Et un chef-d'oeuvre de plus !
Après un exceptionnel « Un Prophète », drame carcéral d’une intensité inouïe, couronné du Grand Prix de l’édition 2009 du Festival de Cannes, on se demandait quel allait être le retour de Jacques Audiard sur la croisette. Finalement, c’est par la très grande porte, en fracassant tout sur son passage, que le réalisateur réapparaît sur la Côte d’Azur, nous exposant un film maîtrisé de bout en bout. Tel un marionnettiste, Audiard, dans une direction d’acteurs parfaite, s’amuse à malaxer et à écorcher ses personnages, leur livrant une densité et une profondeur accentuées par leur complexité et instabilité.
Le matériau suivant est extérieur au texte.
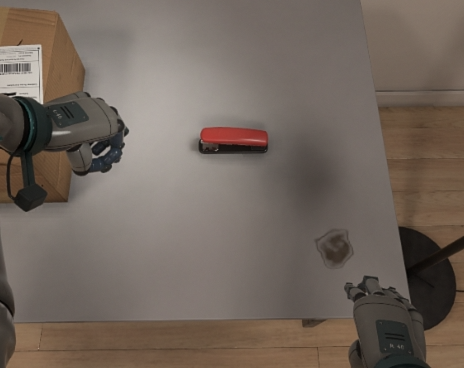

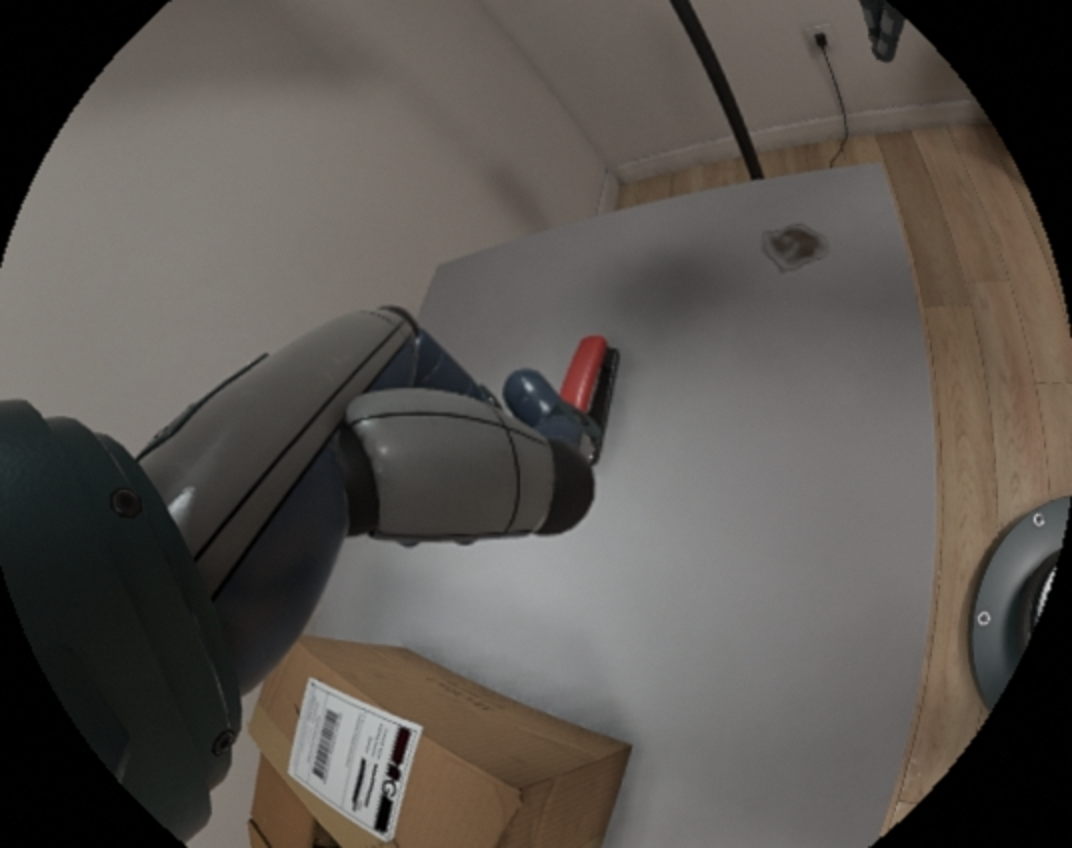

Perdus, écorchés vifs, les deux protagonistes principaux (Marion Cotillard et Matthias Schoenaerts) naviguent en eaux troubles dans ce récit insaisissable, affrontant les vagues les unes après les autres sans jamais pouvoir les prédire, fugacité de leurs agissements qui dicte le rythme du métrage avec force.
Expressionniste, Audiard parvient à filmer cette romance avec une telle véracité qu’elle en devient effrayante, le spectateur plongeant dans une intimité à laquelle il n’était pas préparé. Une vérité criante émane de chaque plan, nous donnant au fil des images une claque de plus en plus forte jusqu’à nous mettre KO. Le montage est d’une qualité époustouflante, les heures de pellicules se transformant en leçon de cinéma, notamment dans la scène de l’accident, exemplaire de l’onirisme qui s’empare de ce long-métrage organique. De plus, la bande-son sonne comme un écho à la musicalité des dialogues, renforçant le lyrisme auquel on a succombé.
Mais si ce « De rouille et d’Os » parvient à être aussi efficace, c’est aussi, en grande partie, grâce au talent incontestable des deux acteurs principaux, Marion Cotillard, étincelant à chacune de ses répliques et Matthias Schoenaerts, d’une intensité brutale époustouflante. Lorsque ces deux-là se rencontrent à l’écran, l’alliage des deux joyaux est parfait, un simple regard suffisant pour faire passer les émotions.